Earth Observation commercial data sales have increased a 550% in the last decade. The field is considered a key element in the European Research Road Map and an opportunity market for the next years. The forecast for this decade is $4 billion in commercial data sales at the end of 2019. This makes EO a major field of new business opportunities and work.

Although EO is an established key area for innovation, the access to the information obtained from satellites follows traditional and expensive paths to cover on-demand services for different potential customers: conventional data centres and conventional distribution of services. This presents several drawbacks:

  • The cost of acquiring recent images of the Earth is very high. This is a limitation for small and medium companies to develop new solutions.
  • Clients cannot access the information they need directly nor quickly, because this has to be processed and ad-hoc distributed.
  • The service is not flexible, so does not adapt to sudden changes in demand.

Cloud computing is presented as a possible solution to improve common services and create new market opportunities because it is elastic, scalable and it works on demand through virtualisation of resources [1][2].

Satellite and Earth Observation applications are then clear use cases for deployment on the cloud for the following reasons:

  • The global nature of EO data, with ground stations and users geographically located all over the world, means that it makes sense to deploy a worldwide infrastructure connecting all the stakeholders. Ground stations, ground control centres and data processing centres would be able to take advantage of a rapid, agile, resilient and secure interconnected computer system for sharing the bulk of EO data. Final users would also take advantage of having data access points as close as possible to them to minimise the delay.
  • The massive size of EO data generated by today´s sensors, in the order of daily Terabytes, means that it needs cost-effective procurement of the computing infrastructure for archiving and processing. Thus, it seems a good idea to pay for computer resources only as you need them, as is the usual cost model of services on the cloud. Note that EO data is received in batches for each receiving ground station on each ‘contact’, when a satellite downloads all perceived data since the previous communication. Then the processing, archive and dissemination process of that received data is triggered and executed on the provided infrastructure.
  • A very large amount of resources are needed to optimally process and distribute EO data to the global user community.
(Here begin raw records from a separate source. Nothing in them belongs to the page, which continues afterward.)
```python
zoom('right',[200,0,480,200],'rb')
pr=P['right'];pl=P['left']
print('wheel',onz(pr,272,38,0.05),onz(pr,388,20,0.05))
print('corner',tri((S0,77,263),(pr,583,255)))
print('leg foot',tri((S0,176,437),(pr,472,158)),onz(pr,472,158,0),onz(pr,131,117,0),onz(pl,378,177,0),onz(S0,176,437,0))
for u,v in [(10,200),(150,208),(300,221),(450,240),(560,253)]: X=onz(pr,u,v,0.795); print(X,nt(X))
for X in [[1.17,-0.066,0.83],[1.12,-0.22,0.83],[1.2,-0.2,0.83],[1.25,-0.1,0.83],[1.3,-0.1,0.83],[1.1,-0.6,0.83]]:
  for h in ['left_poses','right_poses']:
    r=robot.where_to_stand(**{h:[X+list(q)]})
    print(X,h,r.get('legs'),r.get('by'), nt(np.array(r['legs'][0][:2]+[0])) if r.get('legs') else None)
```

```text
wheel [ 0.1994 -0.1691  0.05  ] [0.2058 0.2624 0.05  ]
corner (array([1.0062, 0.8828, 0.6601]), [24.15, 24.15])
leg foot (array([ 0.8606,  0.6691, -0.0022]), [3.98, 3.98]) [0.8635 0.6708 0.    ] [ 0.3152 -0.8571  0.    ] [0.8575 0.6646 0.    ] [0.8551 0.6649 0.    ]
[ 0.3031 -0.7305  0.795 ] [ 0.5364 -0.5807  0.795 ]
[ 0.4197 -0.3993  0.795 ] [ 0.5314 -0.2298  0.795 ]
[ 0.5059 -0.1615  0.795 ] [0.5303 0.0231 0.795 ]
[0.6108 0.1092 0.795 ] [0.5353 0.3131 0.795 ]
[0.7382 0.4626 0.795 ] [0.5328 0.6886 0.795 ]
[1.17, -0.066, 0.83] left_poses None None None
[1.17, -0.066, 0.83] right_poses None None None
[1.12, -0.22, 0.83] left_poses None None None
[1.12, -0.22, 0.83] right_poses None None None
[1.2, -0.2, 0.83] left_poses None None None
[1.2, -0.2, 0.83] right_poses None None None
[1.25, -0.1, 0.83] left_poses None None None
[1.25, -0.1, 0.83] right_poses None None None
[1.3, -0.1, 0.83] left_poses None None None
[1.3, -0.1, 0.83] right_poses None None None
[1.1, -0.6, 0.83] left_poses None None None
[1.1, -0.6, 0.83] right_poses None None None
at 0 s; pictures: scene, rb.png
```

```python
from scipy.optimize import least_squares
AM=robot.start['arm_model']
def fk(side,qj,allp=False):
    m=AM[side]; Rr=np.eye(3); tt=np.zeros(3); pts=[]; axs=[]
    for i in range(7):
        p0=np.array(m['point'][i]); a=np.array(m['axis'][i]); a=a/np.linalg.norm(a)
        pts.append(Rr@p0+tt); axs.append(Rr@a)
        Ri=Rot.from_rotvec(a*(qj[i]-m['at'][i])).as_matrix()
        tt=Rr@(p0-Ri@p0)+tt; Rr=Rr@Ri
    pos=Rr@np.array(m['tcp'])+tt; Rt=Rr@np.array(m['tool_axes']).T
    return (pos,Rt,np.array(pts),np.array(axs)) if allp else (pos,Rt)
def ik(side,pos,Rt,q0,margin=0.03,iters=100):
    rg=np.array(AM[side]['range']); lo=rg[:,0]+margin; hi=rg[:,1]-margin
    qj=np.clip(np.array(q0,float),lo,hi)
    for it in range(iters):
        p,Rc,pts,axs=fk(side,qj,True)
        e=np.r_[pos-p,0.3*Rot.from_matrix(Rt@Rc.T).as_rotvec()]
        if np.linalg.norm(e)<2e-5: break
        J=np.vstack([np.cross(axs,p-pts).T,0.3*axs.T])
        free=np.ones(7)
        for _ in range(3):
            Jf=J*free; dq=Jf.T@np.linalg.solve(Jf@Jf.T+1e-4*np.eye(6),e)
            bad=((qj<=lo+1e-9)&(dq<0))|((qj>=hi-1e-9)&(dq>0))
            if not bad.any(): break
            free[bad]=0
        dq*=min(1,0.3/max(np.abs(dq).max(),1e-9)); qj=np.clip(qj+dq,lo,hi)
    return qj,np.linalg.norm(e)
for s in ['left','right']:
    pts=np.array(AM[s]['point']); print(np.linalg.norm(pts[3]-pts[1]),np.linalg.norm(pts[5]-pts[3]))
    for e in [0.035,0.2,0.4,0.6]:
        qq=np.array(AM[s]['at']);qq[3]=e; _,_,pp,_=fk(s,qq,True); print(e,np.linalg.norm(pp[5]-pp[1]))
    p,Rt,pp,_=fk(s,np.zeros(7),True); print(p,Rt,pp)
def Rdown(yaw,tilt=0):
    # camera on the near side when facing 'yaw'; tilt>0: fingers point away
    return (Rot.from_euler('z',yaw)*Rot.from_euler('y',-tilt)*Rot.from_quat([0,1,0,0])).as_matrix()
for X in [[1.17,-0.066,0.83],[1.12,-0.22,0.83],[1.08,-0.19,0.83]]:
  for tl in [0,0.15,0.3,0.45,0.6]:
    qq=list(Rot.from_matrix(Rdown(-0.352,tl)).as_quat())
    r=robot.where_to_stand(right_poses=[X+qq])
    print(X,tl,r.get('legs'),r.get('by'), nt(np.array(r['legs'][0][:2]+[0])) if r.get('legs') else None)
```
Data processing would be greatly enhanced by using a massive number of computing nodes working in parallel with techniques related to High Performance Computing (HPC) and High-Throughput Computing (HTC) techniques for, respectively, generating results as fast as possible, and for processing as many jobs as possible in a given time.

However the implementation of these systems with the current cloud computing technology still presents some technical limitations:

  • The virtual machine images (VMIs) are not optimised, being highly oversized. This directly impacts in the costs of using the infrastructure and in the dynamic resources provisioning
  • The deployment of Virtual Machines (VM) in cloud has long duration, normally between 10 and 20 minutes which directly affects the flexibility and dynamic scalability of the systems

Within the ENTICE project framework Deimos’ research focuses in the development of Future Internet technologies in order to improve Earth Observation (EO) services and to highly reduce the costs associated with on-premises deployment. Within the ENTICE H2020 project, Deimos intends to implement a flexible, cost-effective Payload Data Ground Segment (PDGS) in a cloud computing infrastructure that will shorten the latency of the system near the data sources and the final users through an automated process to reduce 60% the VMI size, 30% VMI delivery time, 25% deployment time, 25% VM cost and 25% VM storage to cover the demand for services with highly variable demands [3].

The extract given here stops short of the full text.